Which is interesting, because last February rumors circulated which had Apple working to implement a new iTunes feature that would allow users to stream their purchased media content remotely. The feature is, or was, known as “iTunes Replay” and reportedly worked as follows: Rather than transferring actual content from a computer to a device, iTunes would instead transfer a directory file with all of the pertinent metadata about the content a particular user has in their iTunes library. With that information in tow, users could then relay that back up to the “cloud” and subsequently stream the corresponding files back down to their device from Apple’s servers. This would enable the iPhone to achieve one of the holy grails of technology – endless storage. Or at least the illusion of it.
But all of that streaming would obviously require a ton of bandwidth, which brings us to part 2 of the puzzle – Apple’s ginormous data center in North Carolina.

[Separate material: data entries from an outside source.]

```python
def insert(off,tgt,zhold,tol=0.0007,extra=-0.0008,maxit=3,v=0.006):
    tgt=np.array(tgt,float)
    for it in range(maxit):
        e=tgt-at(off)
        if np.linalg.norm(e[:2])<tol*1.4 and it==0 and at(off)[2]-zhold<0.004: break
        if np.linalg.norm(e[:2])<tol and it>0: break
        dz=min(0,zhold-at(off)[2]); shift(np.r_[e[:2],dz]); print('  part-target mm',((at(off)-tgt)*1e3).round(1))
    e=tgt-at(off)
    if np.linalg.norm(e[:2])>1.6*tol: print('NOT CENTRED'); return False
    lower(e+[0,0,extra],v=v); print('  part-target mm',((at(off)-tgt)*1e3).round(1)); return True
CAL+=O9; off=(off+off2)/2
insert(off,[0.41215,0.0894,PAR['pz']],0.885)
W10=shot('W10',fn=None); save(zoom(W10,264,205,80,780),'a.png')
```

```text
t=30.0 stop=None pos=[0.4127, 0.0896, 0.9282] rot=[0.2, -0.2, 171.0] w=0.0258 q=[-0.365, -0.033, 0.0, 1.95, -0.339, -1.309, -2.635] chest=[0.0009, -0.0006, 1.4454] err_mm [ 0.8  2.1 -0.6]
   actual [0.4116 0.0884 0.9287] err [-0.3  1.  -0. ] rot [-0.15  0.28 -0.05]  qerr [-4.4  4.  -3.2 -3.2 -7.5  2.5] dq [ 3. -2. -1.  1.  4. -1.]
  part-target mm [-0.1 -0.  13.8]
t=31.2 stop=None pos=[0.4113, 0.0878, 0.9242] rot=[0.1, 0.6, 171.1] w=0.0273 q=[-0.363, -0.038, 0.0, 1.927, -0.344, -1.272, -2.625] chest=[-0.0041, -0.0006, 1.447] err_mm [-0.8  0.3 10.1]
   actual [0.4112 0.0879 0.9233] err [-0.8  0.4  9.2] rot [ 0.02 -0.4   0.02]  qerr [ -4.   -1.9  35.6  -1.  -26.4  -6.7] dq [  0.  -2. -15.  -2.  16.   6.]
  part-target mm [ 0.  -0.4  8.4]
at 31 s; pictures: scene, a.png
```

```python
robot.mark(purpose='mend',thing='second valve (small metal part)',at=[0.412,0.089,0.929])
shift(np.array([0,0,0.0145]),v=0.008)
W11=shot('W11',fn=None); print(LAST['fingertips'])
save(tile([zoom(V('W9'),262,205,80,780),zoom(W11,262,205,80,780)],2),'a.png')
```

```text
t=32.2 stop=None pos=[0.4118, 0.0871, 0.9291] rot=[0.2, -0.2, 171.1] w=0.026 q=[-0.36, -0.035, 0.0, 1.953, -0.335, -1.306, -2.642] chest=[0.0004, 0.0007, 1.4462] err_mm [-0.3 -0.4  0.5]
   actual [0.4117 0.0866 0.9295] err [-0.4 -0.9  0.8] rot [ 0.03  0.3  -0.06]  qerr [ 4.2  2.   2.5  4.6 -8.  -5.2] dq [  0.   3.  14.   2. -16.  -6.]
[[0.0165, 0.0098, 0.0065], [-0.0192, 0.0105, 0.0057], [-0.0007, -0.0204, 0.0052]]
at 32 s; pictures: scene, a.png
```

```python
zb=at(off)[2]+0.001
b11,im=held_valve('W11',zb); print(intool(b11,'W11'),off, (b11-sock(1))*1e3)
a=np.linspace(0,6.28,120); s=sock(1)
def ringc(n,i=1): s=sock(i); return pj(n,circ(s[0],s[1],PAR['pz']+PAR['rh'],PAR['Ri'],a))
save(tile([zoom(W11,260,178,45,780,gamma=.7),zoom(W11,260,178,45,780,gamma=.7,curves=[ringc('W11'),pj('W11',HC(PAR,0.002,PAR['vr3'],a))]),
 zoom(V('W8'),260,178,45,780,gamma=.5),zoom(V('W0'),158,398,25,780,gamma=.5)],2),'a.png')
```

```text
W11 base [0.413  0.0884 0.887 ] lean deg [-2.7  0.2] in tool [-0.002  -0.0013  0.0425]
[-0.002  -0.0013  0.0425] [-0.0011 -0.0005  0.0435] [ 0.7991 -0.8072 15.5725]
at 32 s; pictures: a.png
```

This past summer, Apple hired Olivier Sanche, a former eBay Data Center executive, to head up operations at its planned 500,000 square foot data center in North Carolina. Apple’s planned data center is massive, and easily one of the largest of its kind in the entire world. To put things into perspective, Apple’s data center in Newark, California barely checks in at 100,000 square feet. Furthermore, Apple is planning to invest a staggering $1 billion dollars into the North Carolina data center, a figure which easily dwarfs the $500 to $600 million range typically used to set up large-scale data centers for the likes of Google and Microsoft.
Apple certainly needs beefed up infrastructure to handle things like iTunes content, MobileMe, and the juggernaut that is the iTunes App Store, but the sheer size and scope of its planned data center suggests that Apple’s plans regarding cloud-computing extend far beyond those services as we know them today. That, in conjunction with Apple’s recent purchase of Lala, suggests that Apple is planning to make a huge push into cloud computing sometime soon, and a streaming service like iTunes Replay may very well be at the center of that strategy.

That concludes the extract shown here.